Contrary to the pervasive requirement of silence in galleries, once the first round of questions was done, the guests erupted into gleeful conversation with each other while tucking into canapes served out of metal foil trays. I appreciated the scrappy, makeshift quality of the show, like everything had been assembled by a team of kids insanely committed to the bit who had help from their mothers. There were little nibbles rolled up in purple lettuce; a vegetarian one with feta and olives and a vegan offering with smashed avocado and radishes. Also skewered sweet potatoes. I’d been saving myself for these so I greedily sampled all these cold servings.

While hovering around the room and butting into random people’s conversations, I noticed whole dried grapefruit littered all over the place; wedged in the space between the radiators and the walls, scattered under the table, collected in cardboard boxes. They weren’t giving off any rotten odour nor were insects gluttonously buzzing towards it, so they weren’t exactly decomposing. Petrified bitterness.
I won’t bother recounting my multiple trips to the rickety cardboard bar, for my trajectory between that oasis and the rest of the room was like a tennis ball.

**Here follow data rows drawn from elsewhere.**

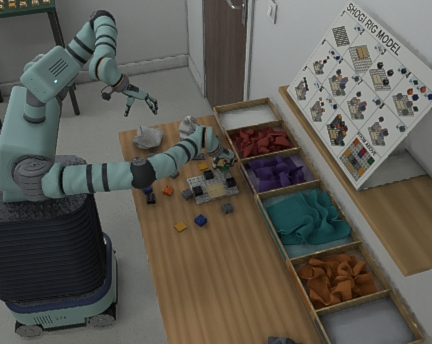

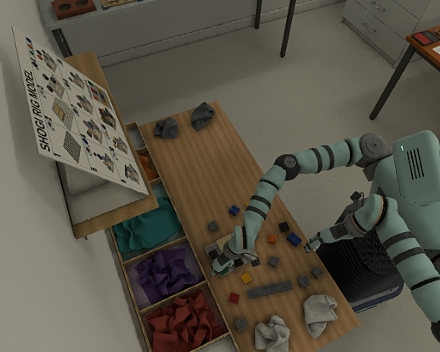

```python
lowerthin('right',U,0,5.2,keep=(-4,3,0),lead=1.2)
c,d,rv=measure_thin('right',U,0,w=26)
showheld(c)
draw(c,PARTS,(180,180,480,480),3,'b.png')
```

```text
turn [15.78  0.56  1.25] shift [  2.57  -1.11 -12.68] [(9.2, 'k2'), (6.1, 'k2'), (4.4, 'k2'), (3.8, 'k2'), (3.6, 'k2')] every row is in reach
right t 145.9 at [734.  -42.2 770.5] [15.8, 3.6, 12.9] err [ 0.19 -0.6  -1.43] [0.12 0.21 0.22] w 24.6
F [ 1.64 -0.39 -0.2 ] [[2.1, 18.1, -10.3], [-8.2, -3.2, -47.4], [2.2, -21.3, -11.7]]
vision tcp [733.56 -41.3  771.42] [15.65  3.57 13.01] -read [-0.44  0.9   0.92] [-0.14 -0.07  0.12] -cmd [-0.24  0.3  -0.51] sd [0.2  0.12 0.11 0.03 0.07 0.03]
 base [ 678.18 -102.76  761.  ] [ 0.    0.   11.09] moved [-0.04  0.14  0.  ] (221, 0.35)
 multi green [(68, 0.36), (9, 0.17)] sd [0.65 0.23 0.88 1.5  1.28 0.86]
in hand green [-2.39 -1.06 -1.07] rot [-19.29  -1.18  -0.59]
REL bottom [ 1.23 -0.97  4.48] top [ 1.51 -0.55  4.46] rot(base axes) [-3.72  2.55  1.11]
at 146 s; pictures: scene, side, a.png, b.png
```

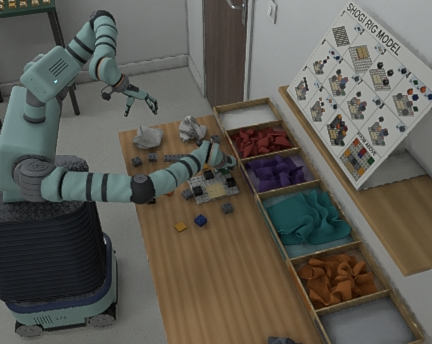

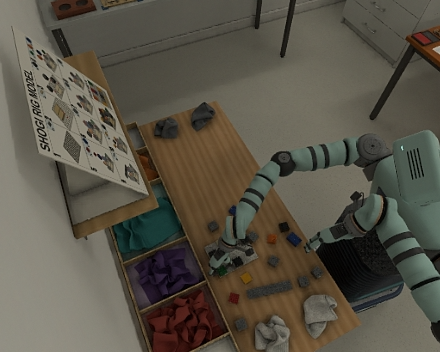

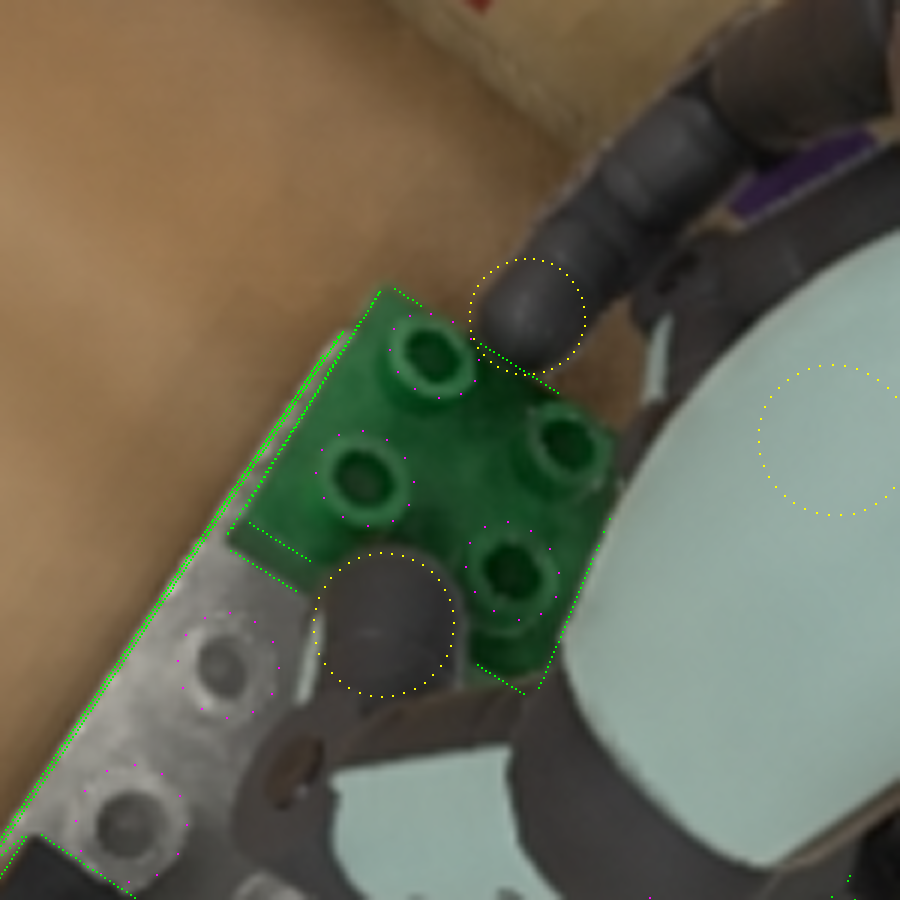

After another round of questions – the contents of which I barely remember through a glassy film of drunkenness and surreptitious chatter with Birgitte and her husband Nathan – the main course was served. It was some kind of stew bursting with vegetables and beans; the portion sizes left a bit more to be desired but I understand that it all had to be fairly divvied out. Without any hoo-haa however, desserts were immediately served; coffee-flavoured ice cream in rubber cupcake moulds and tarts topped with bits of grapefruit, an exquisite combo! It was while I was eating more tarts than I ought to that I noticed what were being used as coasters. I mentioned earlier that they were books and music CDs but only now did I grasp that all of them bore bitterness in their titles. This was the kind of pulp literature you can find collecting dust on the shelves of airport WHSmiths, The Works, or rotting away in bargain bins up and down the country. Books with titles such as Bitter Sun, Bitter Drink Bitter Moon, Bitter Fruits, or Bitter Sweet, their lurid covers as tacky as their titles.
Ever the overthinker, I felt like I was stuffing my face with my own mortality. Our tastebuds lose sensitivity as we age, becoming blunted to the nuances of certain flavours, bitterness among them. Thus, this cornucopia of bitter foods had us revelling in these impermanent flavours while we still had the ability to properly savour them. Before we all resemble those half-dead grapefruits rolling around on the floor.

This whole show felt like a labour of love, from the intricate way the set pieces were fashioned to the blissful flavours of the food served. Food is an art in itself so I’m always happy to see it incorporated into a gallery setting, especially if I get to eat it. There was an almost carnivalesque lifting of the rules usually governing an exhibition. It didn’t feel like a private view either. More like a free-form rag-tag dinner party where few people knew each other. And in an age where more and more people are unable to host dinner parties because who the hell even has the space or money to afford a flat with a dining table, the Bitter Lucky Dinner Party was a delicious morsel of hope.